The construction of homes offers the second largest boost to the economy among all industries in Australia, a report by the National Housing Finance and Investment Corporation’s new research unit has found.
Every $1 million of residential building construction supports nine jobs across the economy, found the analysis Building Jobs: How Residential Construction Drives the Economy.
The report also found that each million spent in the residential construction industry also saw $2.9 million spent across the broader economy.
For each new home built, which costs on average $320,000, three jobs would be supported on average across the economy based on current costs.
Residential construction has one of the highest multiplier effects of any industry, meaning economic activity has a large spillover into other industries and makes a large contribution to jobs and GDP, the report found.
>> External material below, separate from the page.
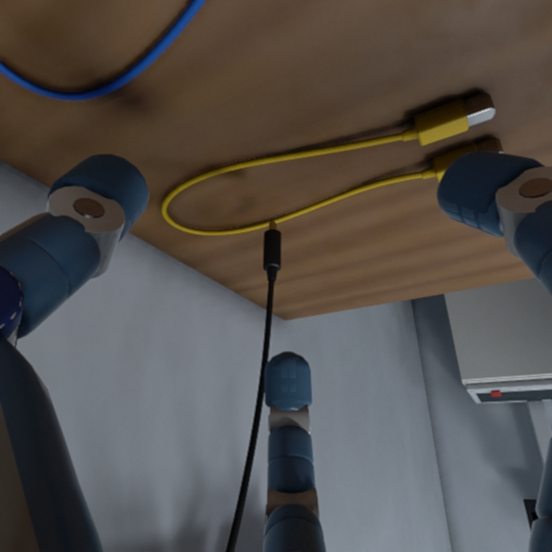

Only non-ferrous metal manufacturing was higher, with residential construction second and non-residential construction third.
The corporation’s chief executive Nathan Dal Bon said construction of residential buildings had the second-highest multiplier effect on the economy due to the industry’s labour-intensive nature.
“The construction sector is integral to the wider economy and the analysis that has been produced points to that bang for your buck,” Mr Dal Bon said.
The research comes as the country lost another 227,000 jobs in May amid the coronavirus-sparked economic shutdown, with the unemployment rate reaching 7.1 per cent, its highest level since 2001.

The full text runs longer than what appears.